Perché i numeri dicono proprio il contrario, invece. Dicono che si sta cercando e creando appositamente una scuola facile, che non prepari nessuno, che insegni a sognare soltanto i sogni facili, quelli un po’ televisivi e un po’ ballerini che hanno fatto e stanno facendo la fortuna di chi non si è guadagnato nessun merito; perché il merito, al di là delle dichiarazioni, è l’unico tasto che questa vicenda non ha mai toccato.

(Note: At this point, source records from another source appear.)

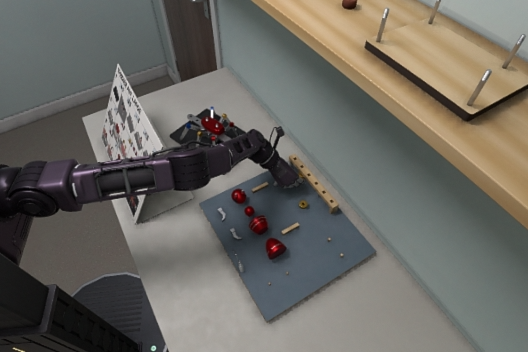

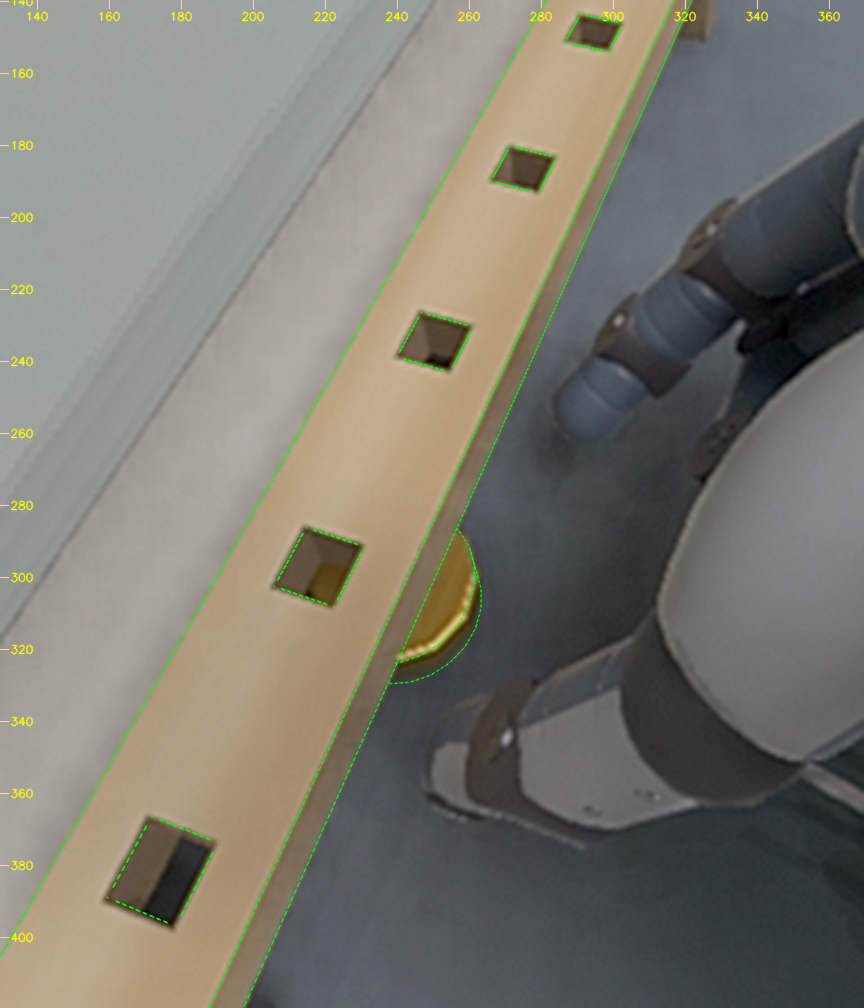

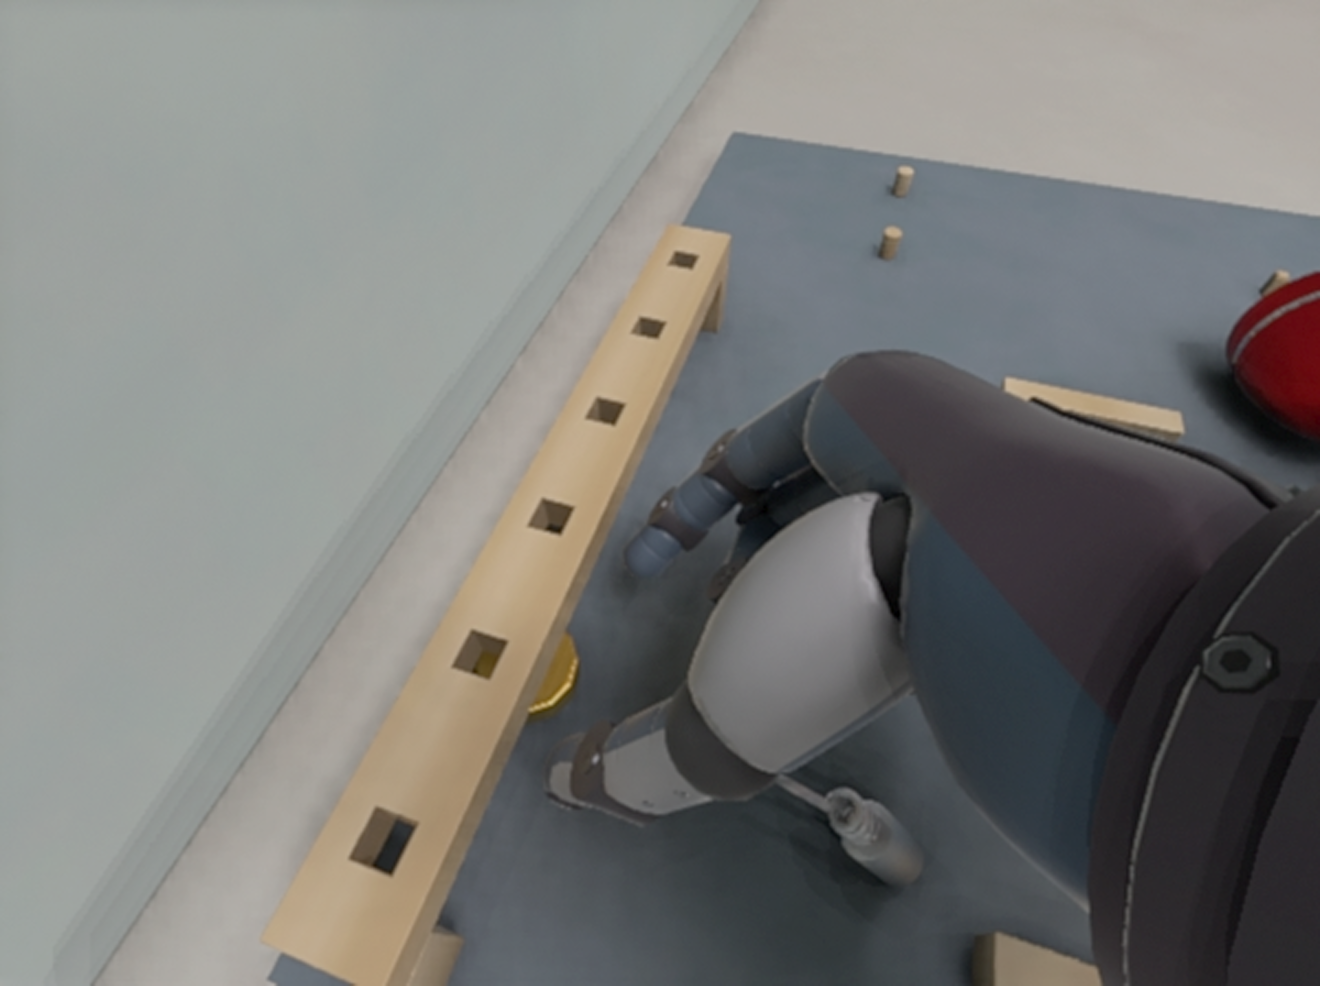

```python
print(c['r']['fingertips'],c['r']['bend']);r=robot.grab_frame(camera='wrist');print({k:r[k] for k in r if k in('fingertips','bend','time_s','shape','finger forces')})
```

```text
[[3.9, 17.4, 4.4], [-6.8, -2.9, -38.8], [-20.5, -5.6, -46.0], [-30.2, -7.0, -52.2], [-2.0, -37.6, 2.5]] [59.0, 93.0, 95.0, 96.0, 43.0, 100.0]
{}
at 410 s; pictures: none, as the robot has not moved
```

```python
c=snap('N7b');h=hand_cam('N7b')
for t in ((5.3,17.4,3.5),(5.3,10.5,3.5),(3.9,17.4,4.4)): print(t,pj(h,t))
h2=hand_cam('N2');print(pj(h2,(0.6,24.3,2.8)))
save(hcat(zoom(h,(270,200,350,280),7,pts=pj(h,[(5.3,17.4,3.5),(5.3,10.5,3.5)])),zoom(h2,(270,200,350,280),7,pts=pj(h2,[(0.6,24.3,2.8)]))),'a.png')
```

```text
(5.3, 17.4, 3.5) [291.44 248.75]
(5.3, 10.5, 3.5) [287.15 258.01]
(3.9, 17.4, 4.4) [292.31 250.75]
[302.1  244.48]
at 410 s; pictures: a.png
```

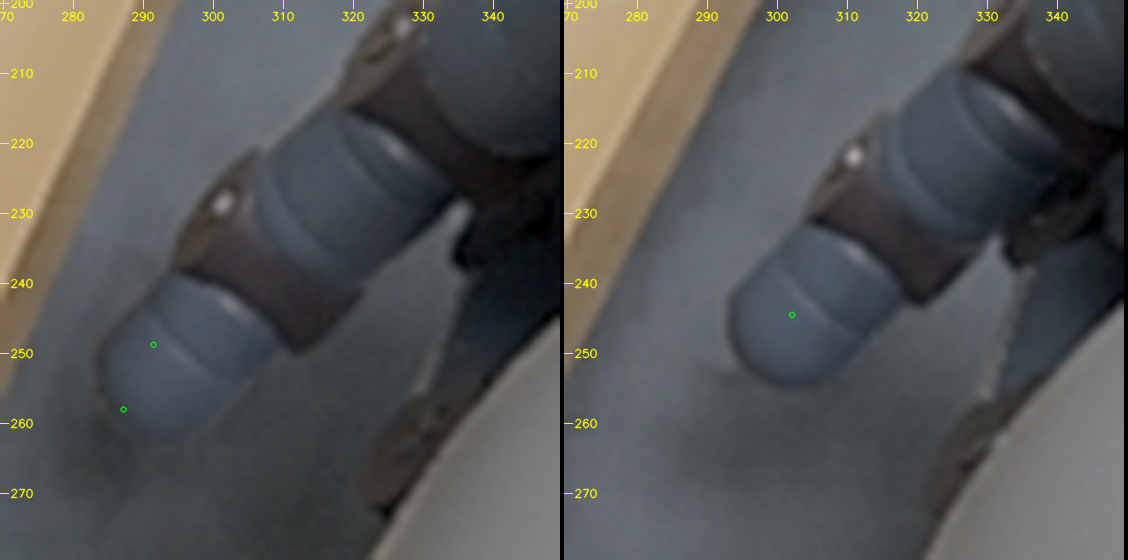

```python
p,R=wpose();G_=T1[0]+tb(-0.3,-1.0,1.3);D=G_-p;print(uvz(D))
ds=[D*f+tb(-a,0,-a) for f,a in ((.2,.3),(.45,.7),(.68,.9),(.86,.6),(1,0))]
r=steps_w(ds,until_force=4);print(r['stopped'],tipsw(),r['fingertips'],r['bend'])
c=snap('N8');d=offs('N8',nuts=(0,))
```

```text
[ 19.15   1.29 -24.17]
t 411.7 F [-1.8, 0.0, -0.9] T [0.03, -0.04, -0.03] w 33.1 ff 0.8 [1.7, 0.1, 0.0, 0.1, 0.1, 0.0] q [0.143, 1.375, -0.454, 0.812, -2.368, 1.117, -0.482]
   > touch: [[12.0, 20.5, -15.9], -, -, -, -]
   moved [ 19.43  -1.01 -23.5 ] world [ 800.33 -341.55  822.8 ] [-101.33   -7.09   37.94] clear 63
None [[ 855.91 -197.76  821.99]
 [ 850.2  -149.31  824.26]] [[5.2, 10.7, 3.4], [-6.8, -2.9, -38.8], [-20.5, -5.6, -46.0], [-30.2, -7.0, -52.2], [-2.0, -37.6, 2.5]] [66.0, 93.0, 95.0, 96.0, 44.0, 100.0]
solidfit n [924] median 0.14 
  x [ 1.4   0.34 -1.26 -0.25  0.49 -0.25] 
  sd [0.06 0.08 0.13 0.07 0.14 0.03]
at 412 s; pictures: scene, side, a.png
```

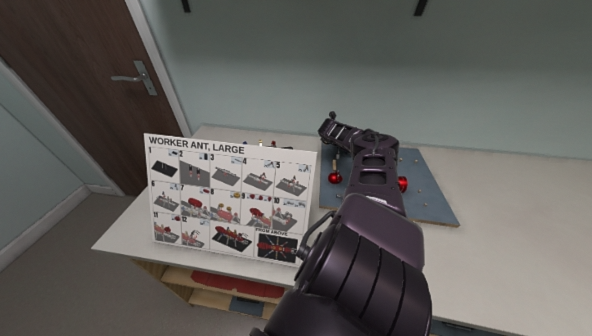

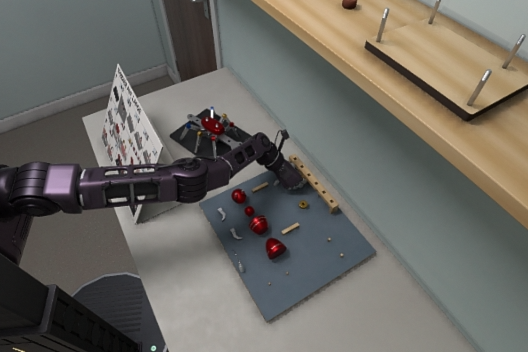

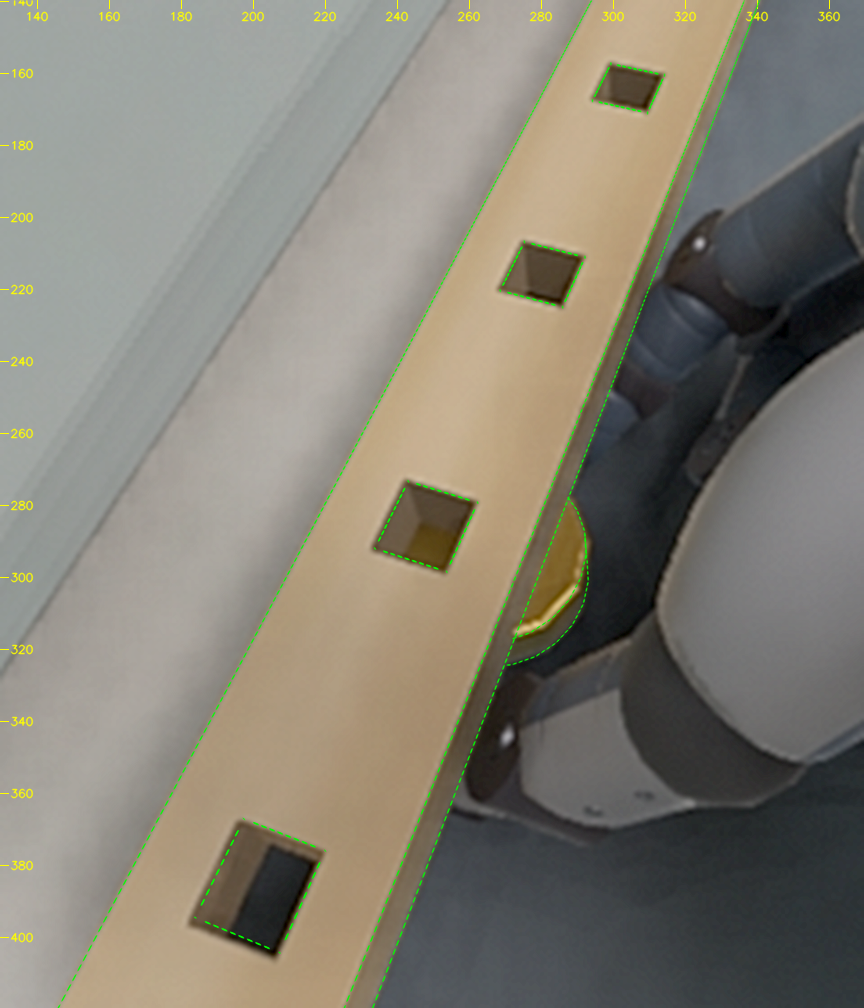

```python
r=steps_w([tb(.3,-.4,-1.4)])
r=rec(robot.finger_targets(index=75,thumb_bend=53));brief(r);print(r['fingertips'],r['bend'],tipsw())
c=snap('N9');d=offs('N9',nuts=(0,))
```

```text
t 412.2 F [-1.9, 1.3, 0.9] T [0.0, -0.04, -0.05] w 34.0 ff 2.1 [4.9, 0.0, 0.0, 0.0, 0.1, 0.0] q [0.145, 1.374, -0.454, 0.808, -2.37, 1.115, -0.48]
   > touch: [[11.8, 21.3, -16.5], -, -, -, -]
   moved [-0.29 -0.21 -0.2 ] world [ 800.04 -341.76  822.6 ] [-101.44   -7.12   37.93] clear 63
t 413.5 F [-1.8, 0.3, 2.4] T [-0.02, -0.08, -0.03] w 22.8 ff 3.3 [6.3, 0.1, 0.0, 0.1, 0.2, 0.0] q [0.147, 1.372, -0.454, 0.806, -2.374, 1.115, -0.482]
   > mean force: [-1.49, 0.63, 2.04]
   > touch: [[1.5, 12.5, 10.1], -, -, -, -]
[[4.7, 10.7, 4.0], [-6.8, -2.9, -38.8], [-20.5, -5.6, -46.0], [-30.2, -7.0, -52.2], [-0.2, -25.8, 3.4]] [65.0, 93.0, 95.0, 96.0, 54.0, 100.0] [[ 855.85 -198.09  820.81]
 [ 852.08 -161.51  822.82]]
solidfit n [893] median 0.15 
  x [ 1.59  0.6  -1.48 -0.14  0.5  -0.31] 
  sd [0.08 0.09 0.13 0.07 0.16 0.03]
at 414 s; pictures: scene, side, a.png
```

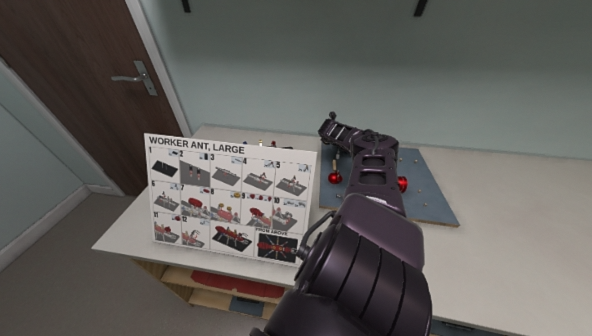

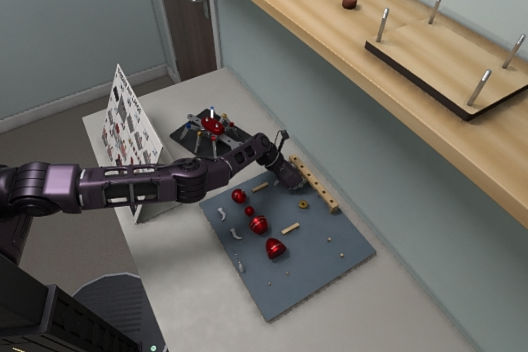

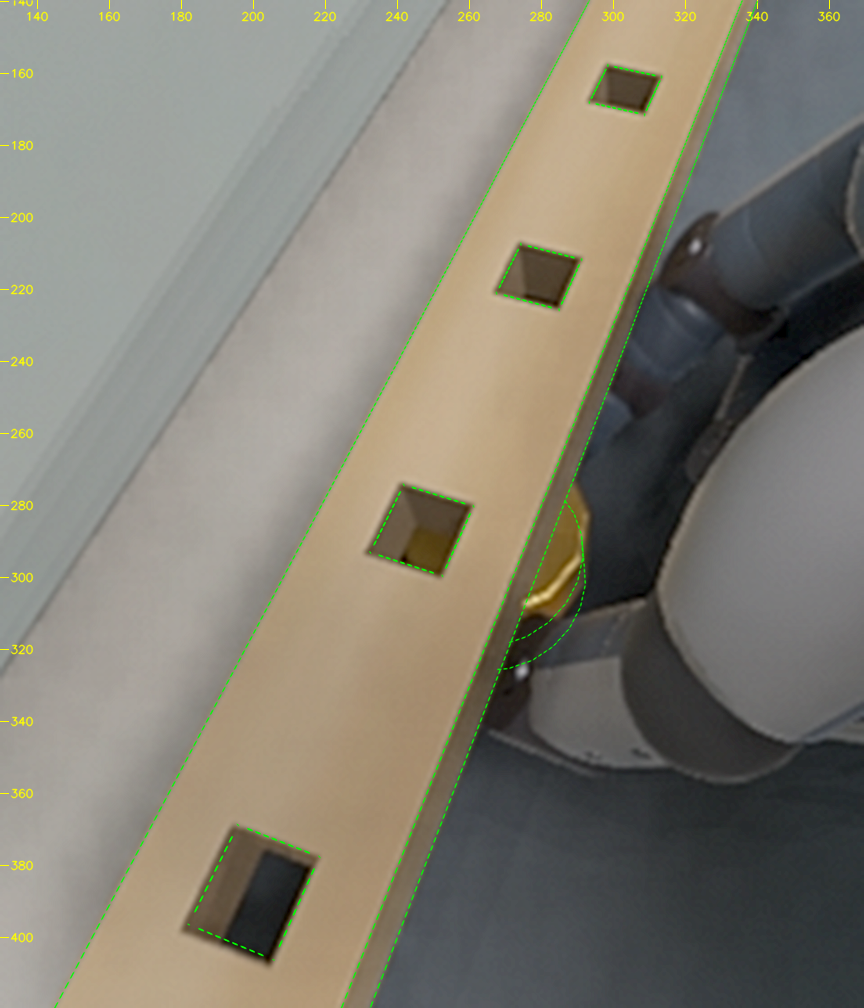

Una scuola così, che promuoverà sempre di più e sempre più facilmente, sarà inevitabilmente anche una «scuola di classe»: perché nessuno potrà affidarcisi per guadagnarsi una cultura e delle competenze su cui costruire il proprio futuro e grazie alle quali scommettere su se stesso. Conterà sempre di più di chi sei figlio, chi conosci, chi ti può presentare: conteranno ancora di più gli “agganci”, che brutta parola, perché la preparazione sarà per tutti livellata verso il basso.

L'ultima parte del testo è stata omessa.